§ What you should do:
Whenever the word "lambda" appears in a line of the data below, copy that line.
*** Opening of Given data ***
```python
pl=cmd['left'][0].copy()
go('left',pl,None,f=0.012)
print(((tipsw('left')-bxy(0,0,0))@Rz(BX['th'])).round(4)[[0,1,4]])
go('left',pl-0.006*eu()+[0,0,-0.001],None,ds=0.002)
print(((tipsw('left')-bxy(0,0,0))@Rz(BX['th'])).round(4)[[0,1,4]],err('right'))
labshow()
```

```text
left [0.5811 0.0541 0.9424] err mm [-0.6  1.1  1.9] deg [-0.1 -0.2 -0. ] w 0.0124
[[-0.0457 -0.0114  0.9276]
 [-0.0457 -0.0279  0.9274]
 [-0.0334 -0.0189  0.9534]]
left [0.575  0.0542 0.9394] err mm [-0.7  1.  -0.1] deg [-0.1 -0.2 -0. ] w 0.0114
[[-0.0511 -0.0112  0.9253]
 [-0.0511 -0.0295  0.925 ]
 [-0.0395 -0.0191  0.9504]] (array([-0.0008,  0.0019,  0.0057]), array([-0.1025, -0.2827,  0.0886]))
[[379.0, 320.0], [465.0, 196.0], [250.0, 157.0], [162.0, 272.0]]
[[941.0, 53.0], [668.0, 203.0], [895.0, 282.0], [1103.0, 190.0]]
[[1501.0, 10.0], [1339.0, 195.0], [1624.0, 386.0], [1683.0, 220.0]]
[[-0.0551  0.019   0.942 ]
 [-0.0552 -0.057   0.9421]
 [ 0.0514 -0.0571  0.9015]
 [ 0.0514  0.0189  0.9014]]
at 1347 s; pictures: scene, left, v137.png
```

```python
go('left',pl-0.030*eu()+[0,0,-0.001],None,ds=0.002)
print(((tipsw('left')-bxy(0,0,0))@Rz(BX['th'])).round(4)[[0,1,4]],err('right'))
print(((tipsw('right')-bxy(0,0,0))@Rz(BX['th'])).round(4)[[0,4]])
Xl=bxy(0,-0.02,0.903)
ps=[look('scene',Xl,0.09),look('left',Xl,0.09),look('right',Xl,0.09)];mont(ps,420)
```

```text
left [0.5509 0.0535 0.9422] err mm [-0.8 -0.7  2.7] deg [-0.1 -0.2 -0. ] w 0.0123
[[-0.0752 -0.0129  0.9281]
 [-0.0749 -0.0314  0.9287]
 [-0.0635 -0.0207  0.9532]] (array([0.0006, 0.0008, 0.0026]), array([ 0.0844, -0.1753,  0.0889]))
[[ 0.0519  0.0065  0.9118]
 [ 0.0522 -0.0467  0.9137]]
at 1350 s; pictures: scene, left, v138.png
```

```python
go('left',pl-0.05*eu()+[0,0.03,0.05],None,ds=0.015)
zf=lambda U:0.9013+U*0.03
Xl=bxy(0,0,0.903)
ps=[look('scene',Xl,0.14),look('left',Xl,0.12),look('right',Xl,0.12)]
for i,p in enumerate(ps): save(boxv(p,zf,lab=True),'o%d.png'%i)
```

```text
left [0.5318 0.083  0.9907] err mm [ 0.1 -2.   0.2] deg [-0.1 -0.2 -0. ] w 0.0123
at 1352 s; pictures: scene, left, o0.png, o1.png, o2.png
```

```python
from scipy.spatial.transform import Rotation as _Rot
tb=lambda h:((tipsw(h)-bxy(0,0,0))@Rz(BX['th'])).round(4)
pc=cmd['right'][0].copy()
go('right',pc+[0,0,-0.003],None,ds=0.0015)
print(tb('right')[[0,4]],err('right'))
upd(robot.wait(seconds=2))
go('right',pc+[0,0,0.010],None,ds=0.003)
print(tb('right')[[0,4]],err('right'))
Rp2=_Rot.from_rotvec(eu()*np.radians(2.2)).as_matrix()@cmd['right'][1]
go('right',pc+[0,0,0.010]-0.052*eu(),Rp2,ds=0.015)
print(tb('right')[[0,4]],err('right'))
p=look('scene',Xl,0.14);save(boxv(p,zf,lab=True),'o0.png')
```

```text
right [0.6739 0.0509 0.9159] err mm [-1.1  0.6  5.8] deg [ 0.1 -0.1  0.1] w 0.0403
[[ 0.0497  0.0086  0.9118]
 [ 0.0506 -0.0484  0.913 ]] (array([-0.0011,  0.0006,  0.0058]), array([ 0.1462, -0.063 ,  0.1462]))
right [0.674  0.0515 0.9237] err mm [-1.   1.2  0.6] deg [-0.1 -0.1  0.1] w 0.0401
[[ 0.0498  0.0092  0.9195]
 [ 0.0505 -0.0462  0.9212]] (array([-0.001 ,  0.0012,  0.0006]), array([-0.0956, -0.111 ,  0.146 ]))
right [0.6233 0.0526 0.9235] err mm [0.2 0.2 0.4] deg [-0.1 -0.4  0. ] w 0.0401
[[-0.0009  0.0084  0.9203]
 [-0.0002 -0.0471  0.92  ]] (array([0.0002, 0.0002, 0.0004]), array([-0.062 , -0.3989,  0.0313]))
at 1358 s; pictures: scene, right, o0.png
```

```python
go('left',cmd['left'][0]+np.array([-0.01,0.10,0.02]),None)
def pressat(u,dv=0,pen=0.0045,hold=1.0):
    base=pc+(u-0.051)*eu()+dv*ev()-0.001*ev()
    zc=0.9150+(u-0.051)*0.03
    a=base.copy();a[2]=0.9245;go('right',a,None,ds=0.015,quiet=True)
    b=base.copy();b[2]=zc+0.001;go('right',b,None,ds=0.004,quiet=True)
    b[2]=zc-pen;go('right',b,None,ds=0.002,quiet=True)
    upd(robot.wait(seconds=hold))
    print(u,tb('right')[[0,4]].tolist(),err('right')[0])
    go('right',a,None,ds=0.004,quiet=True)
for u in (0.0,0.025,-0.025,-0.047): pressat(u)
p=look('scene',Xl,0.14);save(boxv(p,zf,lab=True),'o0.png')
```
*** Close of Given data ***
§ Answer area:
zf=lambda U:0.9013+U*0.03
tb=lambda h:((tipsw(h)-bxy(0,0,0))@Rz(BX['th'])).round(4)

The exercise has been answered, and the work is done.